Вадим Полуян - Кровь боярина Кучки (В 2-х книгах)
- Здоровы ли, люди добрые? - гаркнул он, не соскакивая с гнедой кобылы.
- Поздорову ли прибыл? - спросил Васята.
- Я кликун вашего господина Святослава Ольговича! - с ухарской гордостью сообщил прибывший.
- В нашем Северском уделе таких кликунов не видывали, - растерялся староста.
- Так глядите во все глаза! - завопил новоиспечённый бирюч, - Я Огур Огарыш. Прибыл в Новгород-Северский из самого Киева. Споспешествую вашему государю киевских крамольников изводить под корень.
- А не самозванец ты? - насторожился Васята.
- Кто этот человек? - ткнул пальцем в старосту приезжий.
Долгощельцы обиженно зароптали.
- Ух-ух-ух-у-ух! - прокричал филином чужак Род. И все взоры обратились к нему, - Ты, Огур Огарыш, не главенствуй сверх меры, - посоветовал юноша богатырю, - Тут тебе не гимнасий русской борьбы. Без правил намнут бока! Один богатырь, даже такой, как ты, десятка богатырей не стоит.
- Как знаешь меня? - удивился Огарыш.
- Как знаю, объяснять долго. Лучше слезь с кобылы и изложи скромно свою послугу[241]. А вы, - оглядел Род долгощельцев, - верьте этому витязю. Он второй в наших землях мастер рукопашного боя.
- Почему я второй? - удивился Огарыш, спрыгивая на землю, - Кто первый?
- Суздальский бродник Бессон Плешок, - ответствовал Род, - будет первый.
- Ладно, это мы позже выясним, - хмуро пообещал бывший оружничий тысяцкого Улеба. - Вот у меня повеленная грамота, - достал он из-за пазухи свиток, - Кто староста? - К Огарышу подошёл Васята. - Грамоте вразумлён? Читай!
Грамотей из Васяты, видимо, был неважный. Он долго шевелил ссохшимися губами, прежде чем поднял глаза от свитка.
- Хороша война за горами, - откликнулся мужской голос из толпы.
Не обратив на это внимания, староста стал указывать пальцем:
- Ты выходи… ты… ты… ты…
Вышли и Вашковец, и Орлай, и ещё десятка два парней - гордость и опора Долгощелья.
- А ты, харястый, чего прячешься? - углядел Огур Огарыш дюжего Зыряна.
Вторыш вышел из толпы, тряхнул правым рукавом.
- Я ещё бы воевал, да воевало потерял.
- А ты, ведалец-бывалец голоусый? - Огарыш смерил неприязненным взглядом Рода.
- Говори со мной толком, чужой холоп! - возмутился Род. - Перед тобой не чернедь-мужик, а Родислав Гюрятич Жилотуг, суздальский боярич.
- Ах ты сучий потрох! - завопил Огарыш, наконец найдя на ком сорвать накопившуюся зледь против неприветливой толпы, - Я т-тебе покажу «чужой холоп»!
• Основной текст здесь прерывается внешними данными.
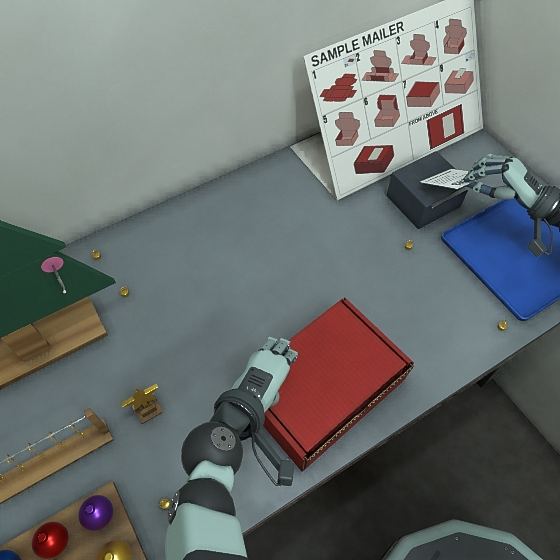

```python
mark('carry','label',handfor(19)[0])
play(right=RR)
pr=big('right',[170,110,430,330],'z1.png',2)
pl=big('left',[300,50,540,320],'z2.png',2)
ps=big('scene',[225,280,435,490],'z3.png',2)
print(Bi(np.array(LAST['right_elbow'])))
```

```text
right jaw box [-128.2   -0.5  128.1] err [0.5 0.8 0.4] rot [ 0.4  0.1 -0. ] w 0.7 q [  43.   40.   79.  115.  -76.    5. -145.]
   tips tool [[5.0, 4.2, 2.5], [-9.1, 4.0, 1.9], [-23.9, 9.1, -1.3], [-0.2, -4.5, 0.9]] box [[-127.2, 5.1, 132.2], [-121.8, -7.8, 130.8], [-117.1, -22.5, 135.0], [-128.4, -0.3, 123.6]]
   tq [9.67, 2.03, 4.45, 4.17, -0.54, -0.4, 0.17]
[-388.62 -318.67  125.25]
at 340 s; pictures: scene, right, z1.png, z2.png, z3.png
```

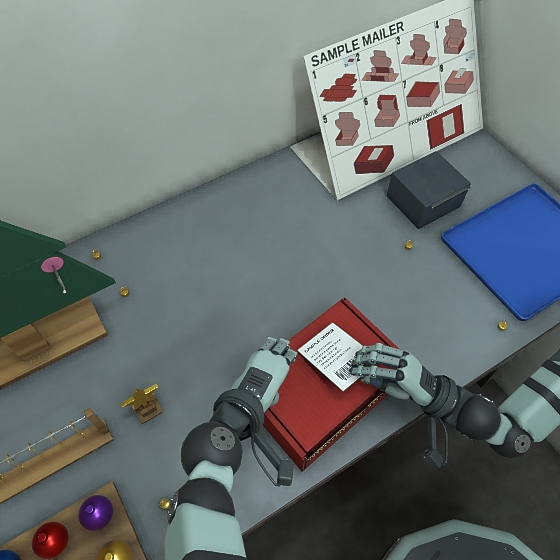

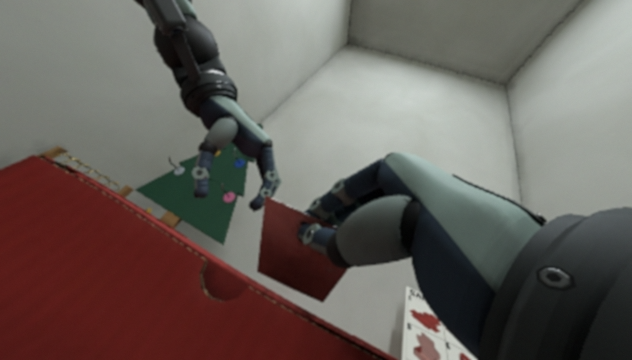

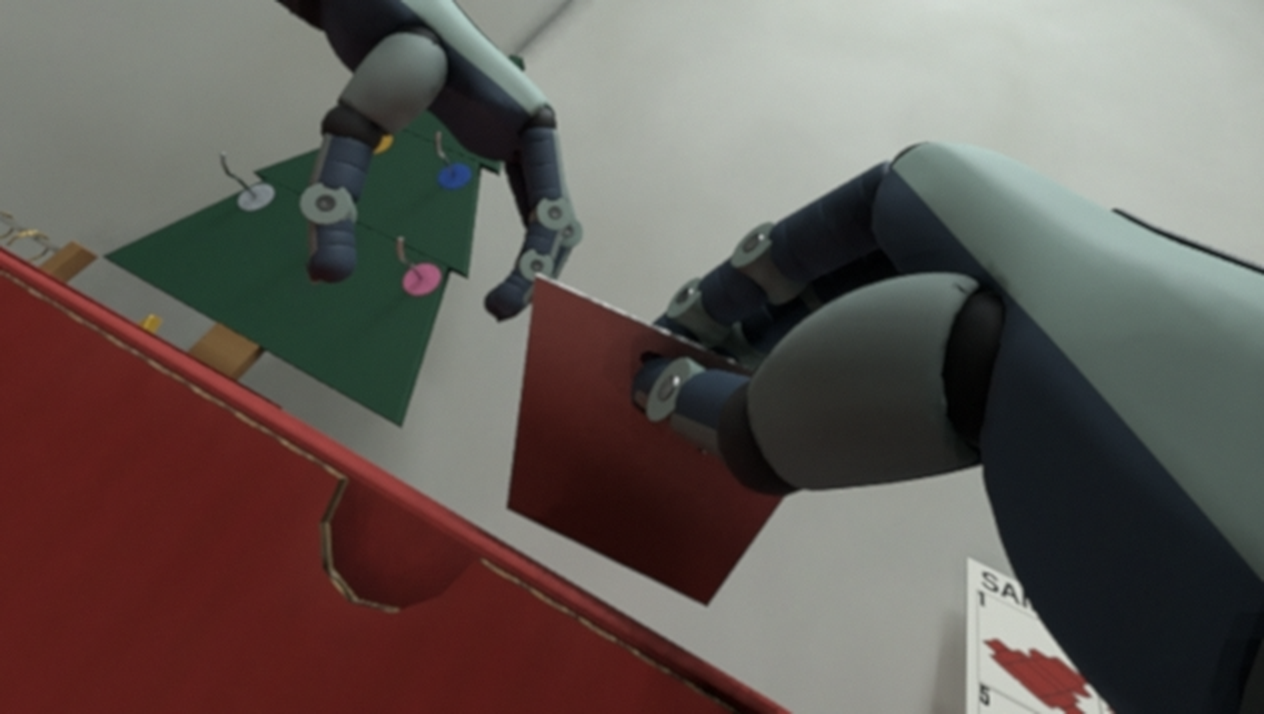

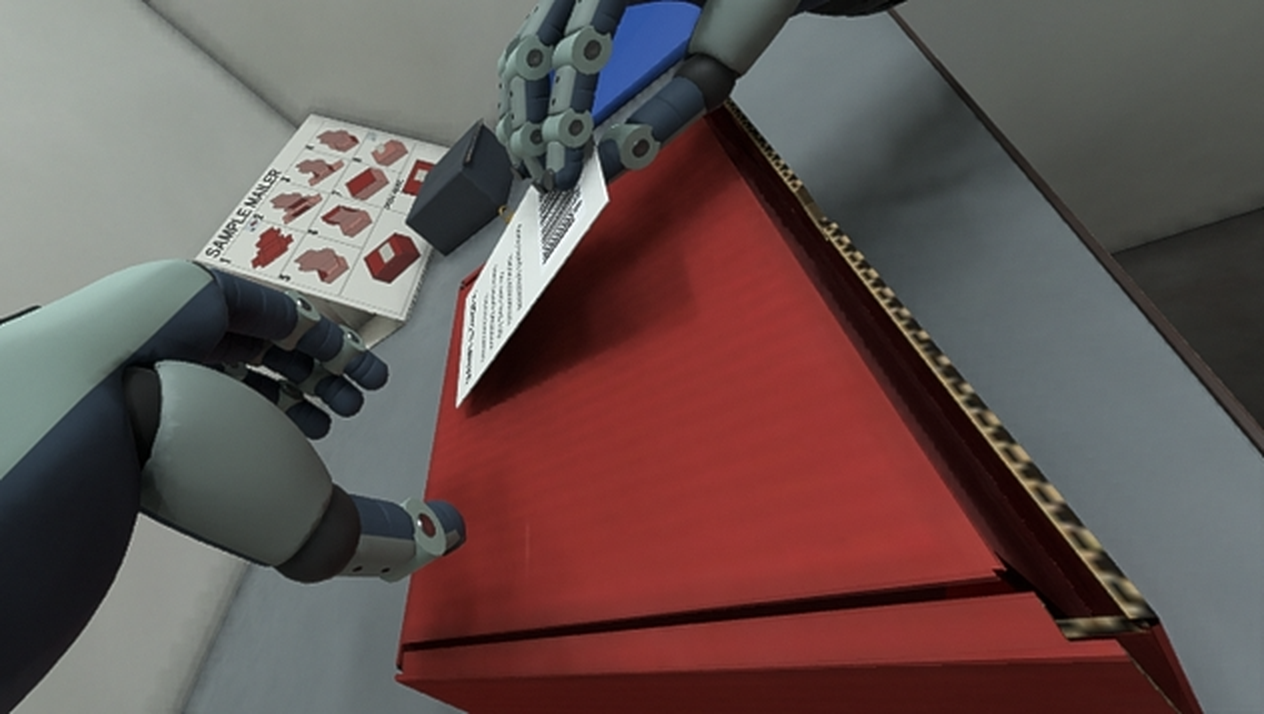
Он быком ринулся на юношу, надеясь на увесистый кулак. Кулак был ловко перехвачен. В следующий миг этот второй борец земель славянских залился кровью из разбитой переносицы. Букалов заговор против кулачного бойца подействовал отменно.
- Так не дерутся, - заслонил рукой лицо Огур Огарыш.
- Так не нападают, - повернулся Род спиной.
- У тебя рубаха вся в крови, - остановил его Нечай.
Сняв рубаху, обнаружили, что в одном месте чуть поджившая кожа все-таки лопнула от натуги при схватке с Огарышем.
- Все равно поедешь к Северскому князю, - пробубнил Огур, - там сейчас силачи нужны.
- Что? - не слишком-то расслышал Род.
- Шипит под нос, как блинный подмаз! - поддержал его однорукий Вторыш Зырян, не зависимый от княжеского кликуна.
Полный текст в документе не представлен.